The meaning of Taylor Swift’s love life

She keeps her relationships private—except in her songs

September 28, 2023
Taylor Swift with Travis Kelce © Associated Press / Alamy
Taylor Swift with Travis Kelce © Associated Press / Alamy

Taylor Swift has a new boyfriend. These six words are enough to leave millions of people around the world breathless. I’m not really exaggerating. Taylor Swift’s devotees, the Swifties, are notoriously some of the most dedicated—dare I say, deranged?—fans on earth. A picture of Swift was posted by a fan account on the website formerly known as Twitter last week that showed her sitting in front of a plate with a piece of fried chicken on it, ketchup and “seemingly ranch” sauce. This is the level of scrutiny she is under. The woman cannot select a condiment without people noticing. USA Today is in the process of hiring a “Taylor Swift reporter” whose job will be exclusively to meet what they call an “unquenchable thirst” for news about the pop star.

Swift is currently performing a global tour of her music—the Eras tour—for which I have tickets in May. I am an entry-level Swiftie, for my sins. Not at the level of having any interest in her sauce choices, but I like the music and keep up with what she’s doing at a macro level. Many have tried to explain the appeal of Swift: her pleasing uncoolness, the way she’s ranged across genres and thereby gathered up fans of country, pop, folk and dance music. For me, it’s simply that the songs slap.

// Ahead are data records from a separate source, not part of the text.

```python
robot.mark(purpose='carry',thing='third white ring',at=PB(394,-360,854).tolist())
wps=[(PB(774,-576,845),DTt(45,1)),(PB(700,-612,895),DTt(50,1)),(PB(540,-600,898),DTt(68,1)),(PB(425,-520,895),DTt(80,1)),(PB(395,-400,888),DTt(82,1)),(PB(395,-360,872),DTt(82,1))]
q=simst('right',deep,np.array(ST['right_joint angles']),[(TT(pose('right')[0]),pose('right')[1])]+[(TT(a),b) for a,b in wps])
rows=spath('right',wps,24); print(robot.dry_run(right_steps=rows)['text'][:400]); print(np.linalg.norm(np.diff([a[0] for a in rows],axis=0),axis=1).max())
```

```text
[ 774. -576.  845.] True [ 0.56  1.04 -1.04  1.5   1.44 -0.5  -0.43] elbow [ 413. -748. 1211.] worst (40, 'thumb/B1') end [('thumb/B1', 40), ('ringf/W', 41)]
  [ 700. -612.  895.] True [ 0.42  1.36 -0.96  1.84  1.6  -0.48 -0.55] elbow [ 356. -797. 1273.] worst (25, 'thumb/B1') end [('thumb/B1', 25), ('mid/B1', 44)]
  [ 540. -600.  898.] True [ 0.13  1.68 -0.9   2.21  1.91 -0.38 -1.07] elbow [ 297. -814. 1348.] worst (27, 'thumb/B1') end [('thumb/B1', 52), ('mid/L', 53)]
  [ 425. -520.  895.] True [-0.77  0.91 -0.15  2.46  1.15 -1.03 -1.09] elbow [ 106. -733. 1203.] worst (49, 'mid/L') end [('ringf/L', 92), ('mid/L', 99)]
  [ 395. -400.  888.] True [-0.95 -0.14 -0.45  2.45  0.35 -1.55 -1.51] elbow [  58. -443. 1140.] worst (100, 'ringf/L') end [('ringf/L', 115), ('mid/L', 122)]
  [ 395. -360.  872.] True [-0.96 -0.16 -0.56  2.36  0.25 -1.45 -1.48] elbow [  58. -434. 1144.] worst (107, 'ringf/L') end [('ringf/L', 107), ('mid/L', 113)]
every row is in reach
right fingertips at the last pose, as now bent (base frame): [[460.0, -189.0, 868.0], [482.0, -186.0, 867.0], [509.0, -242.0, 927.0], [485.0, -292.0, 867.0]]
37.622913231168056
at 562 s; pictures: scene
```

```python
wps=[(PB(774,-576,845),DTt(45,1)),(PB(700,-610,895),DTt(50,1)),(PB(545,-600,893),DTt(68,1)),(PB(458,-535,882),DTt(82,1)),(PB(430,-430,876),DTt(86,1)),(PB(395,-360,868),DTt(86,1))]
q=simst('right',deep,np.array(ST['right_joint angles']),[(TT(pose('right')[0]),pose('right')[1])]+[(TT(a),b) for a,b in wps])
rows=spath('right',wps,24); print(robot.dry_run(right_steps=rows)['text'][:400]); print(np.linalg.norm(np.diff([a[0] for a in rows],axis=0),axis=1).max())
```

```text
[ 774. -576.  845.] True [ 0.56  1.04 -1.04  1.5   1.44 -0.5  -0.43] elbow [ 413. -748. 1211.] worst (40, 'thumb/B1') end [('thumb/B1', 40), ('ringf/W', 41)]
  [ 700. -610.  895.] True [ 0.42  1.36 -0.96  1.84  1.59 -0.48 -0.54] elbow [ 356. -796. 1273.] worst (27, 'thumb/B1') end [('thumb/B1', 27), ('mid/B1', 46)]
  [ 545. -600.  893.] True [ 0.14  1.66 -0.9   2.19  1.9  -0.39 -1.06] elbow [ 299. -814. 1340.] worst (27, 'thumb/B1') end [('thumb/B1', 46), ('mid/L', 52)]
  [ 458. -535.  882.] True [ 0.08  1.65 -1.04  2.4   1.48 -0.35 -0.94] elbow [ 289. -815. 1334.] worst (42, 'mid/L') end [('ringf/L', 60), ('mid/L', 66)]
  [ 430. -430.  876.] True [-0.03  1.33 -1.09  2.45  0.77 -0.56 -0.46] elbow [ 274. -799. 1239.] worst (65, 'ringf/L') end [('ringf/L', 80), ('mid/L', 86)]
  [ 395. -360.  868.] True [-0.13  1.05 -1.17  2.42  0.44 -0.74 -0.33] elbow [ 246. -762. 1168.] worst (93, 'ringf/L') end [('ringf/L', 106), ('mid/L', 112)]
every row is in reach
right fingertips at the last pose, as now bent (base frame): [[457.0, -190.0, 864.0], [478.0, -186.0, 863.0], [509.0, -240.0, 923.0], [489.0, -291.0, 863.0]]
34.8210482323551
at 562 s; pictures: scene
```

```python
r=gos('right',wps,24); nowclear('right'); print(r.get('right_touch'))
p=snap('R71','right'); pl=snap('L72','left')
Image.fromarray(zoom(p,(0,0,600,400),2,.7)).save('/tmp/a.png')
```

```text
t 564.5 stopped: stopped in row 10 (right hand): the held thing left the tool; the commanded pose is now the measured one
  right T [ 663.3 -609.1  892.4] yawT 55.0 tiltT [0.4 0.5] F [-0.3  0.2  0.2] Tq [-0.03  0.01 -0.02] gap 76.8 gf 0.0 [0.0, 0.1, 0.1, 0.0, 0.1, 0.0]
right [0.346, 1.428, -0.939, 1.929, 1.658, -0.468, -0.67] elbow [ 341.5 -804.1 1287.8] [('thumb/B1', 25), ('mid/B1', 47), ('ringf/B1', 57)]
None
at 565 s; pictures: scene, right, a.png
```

But being into Taylor Swift’s music, unlike being into the music of lots of other singers, does seem to come with a gravitational pull towards her personal life, particularly the romantic part of it. Her new boyfriend, the American football player Travis Kelce, comes hot on the heels of a whirlwind attachment to the lead singer of the 1975 (and, oddly, Denise Welch’s son), Matty Healy. The fans were not pleased with Healy; exhorting Swift on social media to leave him for various reasons (too grungy, too edgy, too annoying, etc). Before this, she was with the British actor Joe Alwyn, who starred in the recent BBC adaptation of Conversations with Friends, for six years. Previous partners include Jake Gyllenhaal, John Mayer, Tom Hiddleston, Harry Styles, Joe Jonas and Calvin Harris.

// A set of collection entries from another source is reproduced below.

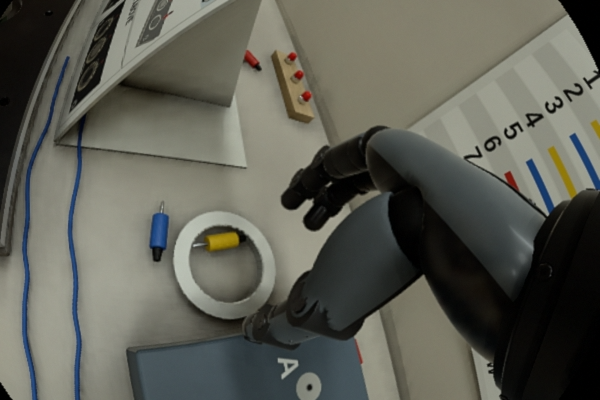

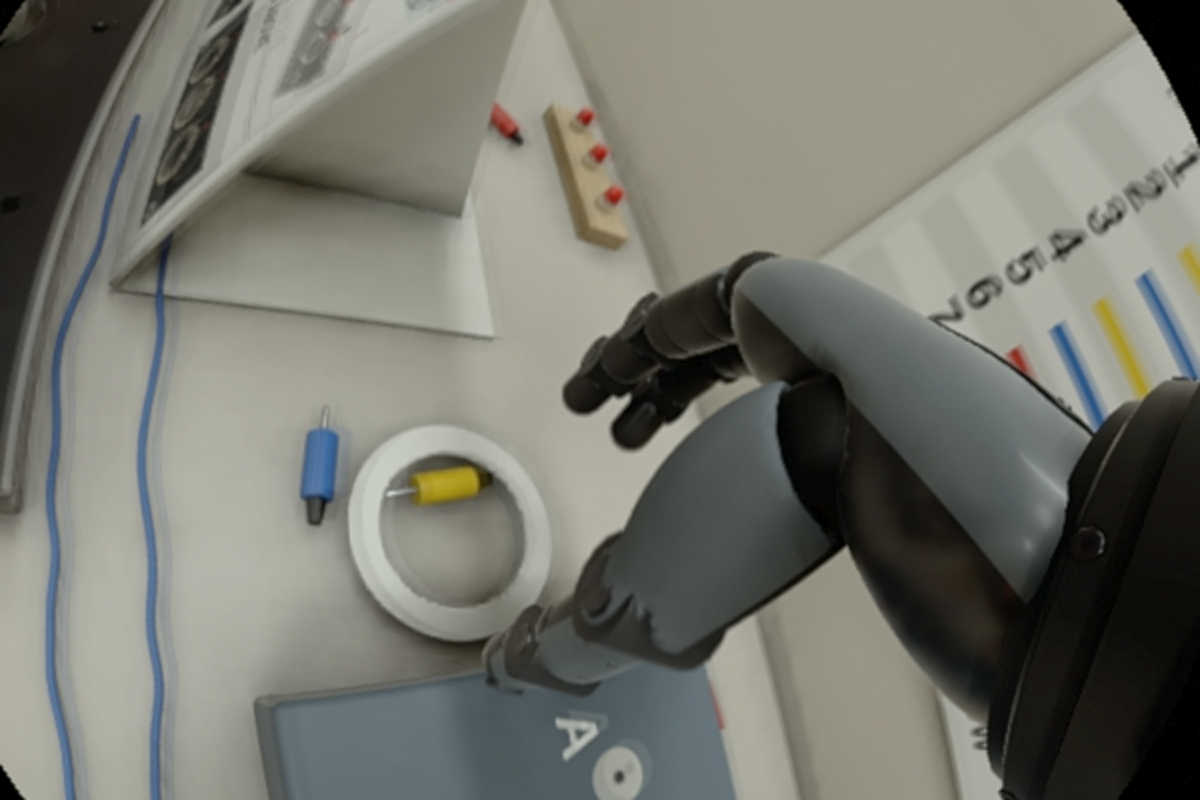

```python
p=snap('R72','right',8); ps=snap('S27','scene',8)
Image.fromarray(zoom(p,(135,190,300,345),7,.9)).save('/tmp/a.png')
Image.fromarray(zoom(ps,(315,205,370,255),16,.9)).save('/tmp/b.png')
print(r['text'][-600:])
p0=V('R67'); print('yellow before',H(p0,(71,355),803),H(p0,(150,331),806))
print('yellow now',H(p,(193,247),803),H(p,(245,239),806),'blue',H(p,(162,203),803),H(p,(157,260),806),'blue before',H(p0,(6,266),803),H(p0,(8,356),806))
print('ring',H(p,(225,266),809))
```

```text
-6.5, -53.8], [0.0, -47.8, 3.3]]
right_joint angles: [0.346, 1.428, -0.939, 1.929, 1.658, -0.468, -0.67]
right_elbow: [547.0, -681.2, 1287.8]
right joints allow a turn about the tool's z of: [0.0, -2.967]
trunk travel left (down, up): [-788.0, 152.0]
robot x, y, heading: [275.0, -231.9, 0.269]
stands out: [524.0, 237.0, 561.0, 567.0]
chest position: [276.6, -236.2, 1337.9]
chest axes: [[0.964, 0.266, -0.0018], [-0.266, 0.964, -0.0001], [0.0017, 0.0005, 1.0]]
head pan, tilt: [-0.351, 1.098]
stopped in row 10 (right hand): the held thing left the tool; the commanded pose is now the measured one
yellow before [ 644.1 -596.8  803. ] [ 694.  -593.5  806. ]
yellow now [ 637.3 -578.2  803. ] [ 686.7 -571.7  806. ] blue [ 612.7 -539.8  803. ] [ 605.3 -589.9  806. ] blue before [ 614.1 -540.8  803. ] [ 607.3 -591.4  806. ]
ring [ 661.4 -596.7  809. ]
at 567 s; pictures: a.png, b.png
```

I knew all this without having to look it up. I’ve argued before that if someone can spell “Jake Gyllenhaal” on a first try, that person is probably a Swiftie. Since news broke about her new beau Kelce, I’ve been wondering whether it’s fair that the media and her fans pay so much attention to her romantic life. She’s a person, after all, not a character. She doesn’t flaunt her relationships on social media, and doesn’t talk about them in interviews. In a 2019 interview with the Guardian, Swift said of her relationship with Alwyn: “I learned that if I [talk about it], people think it’s up for discussion, and our relationship isn’t up for discussion.” Living a private life as someone gigantically famous is never easy, and in some ways she has done her best to try.

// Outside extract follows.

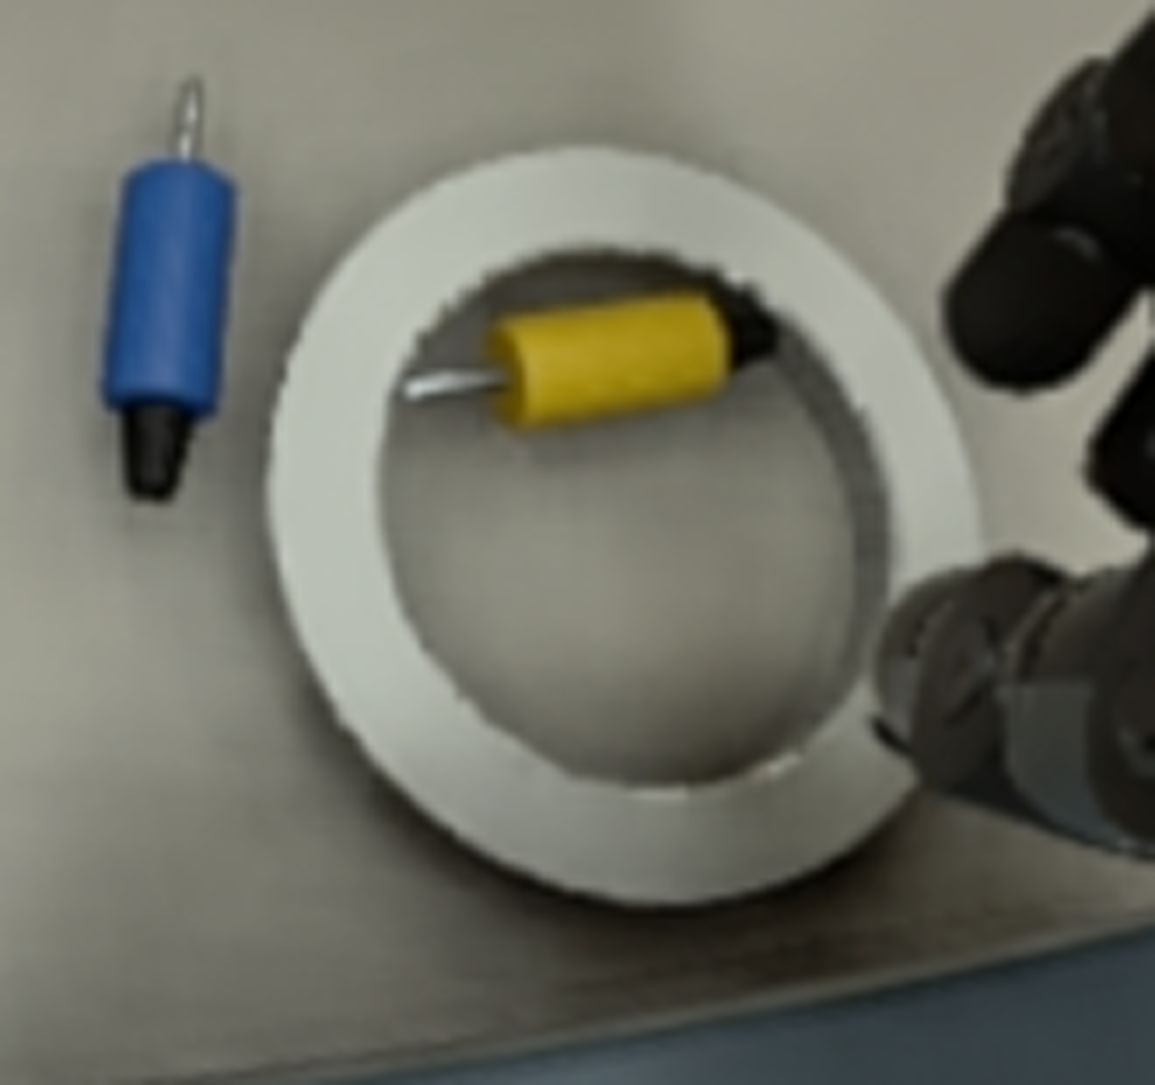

But. The other thing Swift has often done is encouraged a certain kind of guessing game about what she’s up to. Throughout her career (although she took a break around the time the Reputation album came out, citing boredom with the gossip mill) she has dropped “Easter eggs” teasing the release of new material and also extra insight into the inspiration behind her songs. In the liner notes for “Should’ve Said No”, a song about the pain of being cheated on, she left a coded message using capitalised letters that read “Sam” over and over again, the name of an ex-lover.

And her music is deeply intertwined with her romantic life. Almost every song she has written is about a relationship of some kind, and she draws on real life to write them. “Dear John” is widely assumed to be about John Mayer, an assumption she surely knew she would invite by including his name in the title. One of her most famous songs, “All Too Well”, is a very thinly veiled narrative of her short relationship with Gyllenhaal when he was 29 and Swift was 20. Swift has been engaged in a recording project for a while now in which she re-records and releases her albums in order to reclaim copyright over her songs from the music executive Scooter Braun. As part of that project, she released a new, 10-minute version of “All Too Well” in 2021 with what all her fans have interpreted as new details about her relationship with Gyllenhaal. A relationship that lasted three months and ended 11 years previously.

She dwells on her own romantic past in a way that makes it unsurprising that her fans do too. If her love life gets as much media attention as her career, it’s at least in part because those two things are so closely linked for Swift. And it’s a link she doesn’t seem keen to break.